The sight of dead cattle is common at Ol Maisor Ranch in Laikipia, Kenya. Photo: Tyler Hicks / The New York Times

By Jeffery Gettleman
29 July 2017
LAIKIPIA, Kenya (The New York Times) – The two elders, wearing weather-beaten cowboy hats with the strings cinched under their chins, stood at the edge of an empty farm, covering their mouths in disbelief.
Their homes — neat wooden cabins — had been smashed open. All their cattle had been stolen. So had their chickens. House after house stood vacant, without another soul around. It was as if some huge force had barreled into the village and swept away all the life.
Sioyia Lesinko Lekisio, one of the elders, had no doubts who did this. Swarms of herders from another county had invaded, attacking any farm or cattle ranch in their path, big or small, stealing livestock, ransacking homes, and shooting people with high-powered assault rifles.

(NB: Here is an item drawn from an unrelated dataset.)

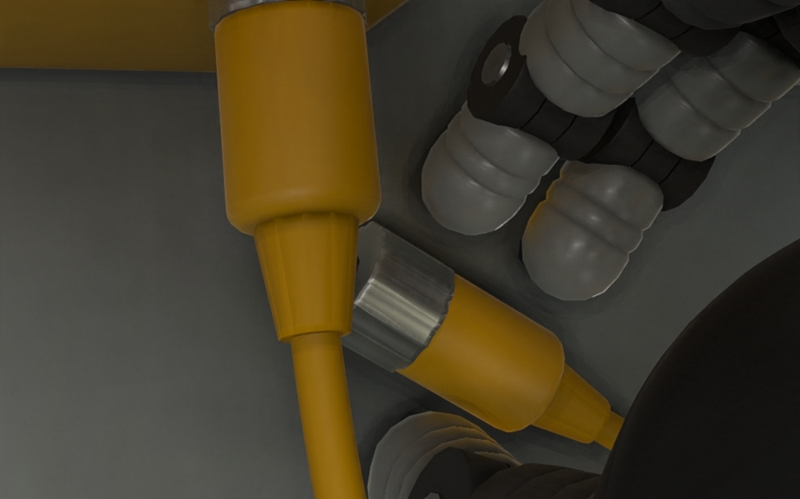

“There’s nothing we can do about it,” he said. “They want our land.”
Kenya has a land problem. Africa itself has a land problem. The continent seems so vast and the land so open. The awesome sense of space is an inextricable part of the beauty here — the unadulterated vistas, the endless land. But in a way, that is an illusion.Population swells, climate change, soil degradation, erosion, poaching, global food prices, and even the benefits of affluence are exerting incredible pressure on African land. They are fueling conflicts across the continent, from Nigeria in the west to Kenya in the east — including here in Laikipia, a wildlife haven and one of Kenya’s most beautiful areas.
Large groups of people are on the move, desperate for usable land. Data from NASA satellites reveals an overwhelming degradation of agricultural land throughout Africa, with one recent study showing that more than 40 million Africans are trying to survive off land whose agricultural potential is declining.
At the same time, high birthrates and lengthening life spans mean that by the end of this century, there could be as many as four billion people on the continent, about 10 times the population 40 years ago.
It is a two-headed problem, scientists and activists say, and it could be one of the gravest challenges Africa faces: The quality of farmland in many areas is getting worse, and the number of people squeezed onto that land is rising fast.
“It’s a looming crisis,” said Odenda Lumumba, head of the Kenya Land Alliance, a group that works on land reform. “We are basically reaching the end of the road.” [more]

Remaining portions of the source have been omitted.